This will leave you with the following type of log information:

Aug 13 14:42:07 srv1 IN=eth0 OUT= MAC=00:0c:29:8c:2b:6c:00:d0:02:eb:e8:0a:08:00 SRC=75.125.70.194 DST=XXX.XXX.XXX.XXX LEN=40 TOS=00 PREC=0×00 TTL=54 ID=9566 PROTO=TCP SPT=57144 DPT=445 SEQ=2770468863 ACK=0 WINDOW=512 SYN URGP=0

Aug 13 14:45:29 srv1 IN=eth0 OUT= MAC=00:0c:29:8c:2b:6c:00:d0:02:eb:e8:0a:08:00 SRC=75.125.70.194 DST=XXX.XXX.XXX.XXX LEN=40 TOS=00 PREC=0×00 TTL=55 ID=13702 PROTO=TCP SPT=58528 DPT=445 SEQ=1217789951 ACK=0 WINDOW=512 SYN URGP=0

You'll then be able to use standard tools such as awk or grep to pull data from this when you want to see what's going on on this system.
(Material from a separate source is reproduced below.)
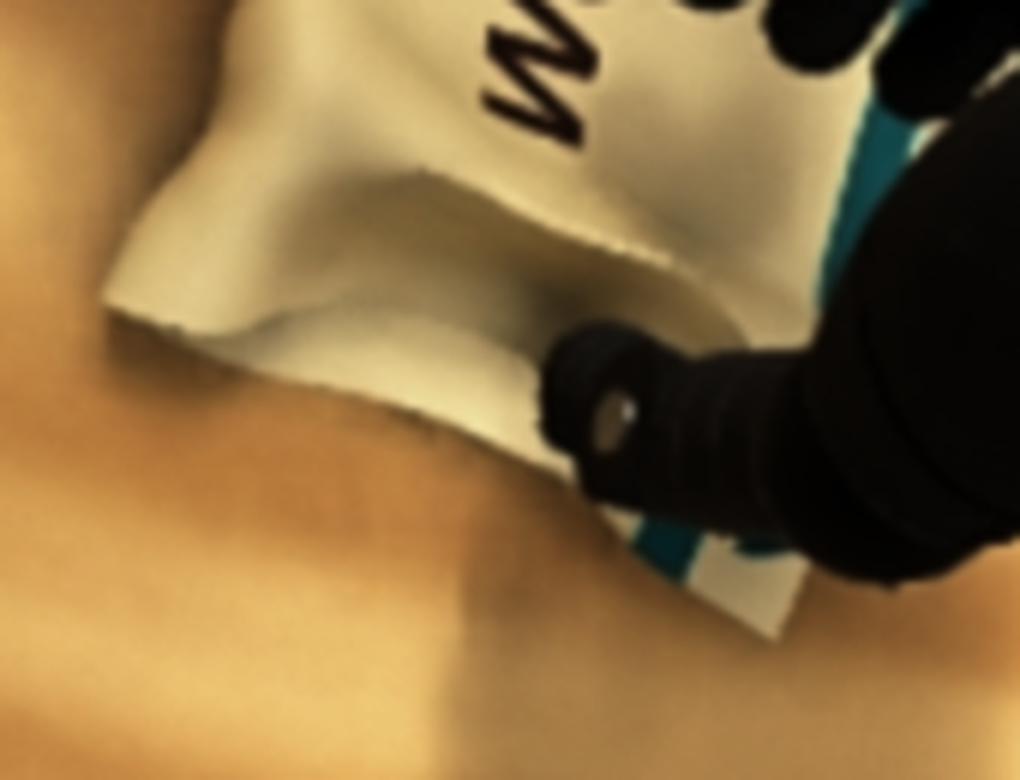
2 rules such as these should log any "NEW" connections that are either incoming or outgoing. These will prefix the rules so that they're esaier to spot:

iptables -I INPUT -m state --state NEW -j LOG --log-prefix "New Connection: "
iptables -I OUTPUT -m state --state NEW -j LOG --log-prefix "New Connection: "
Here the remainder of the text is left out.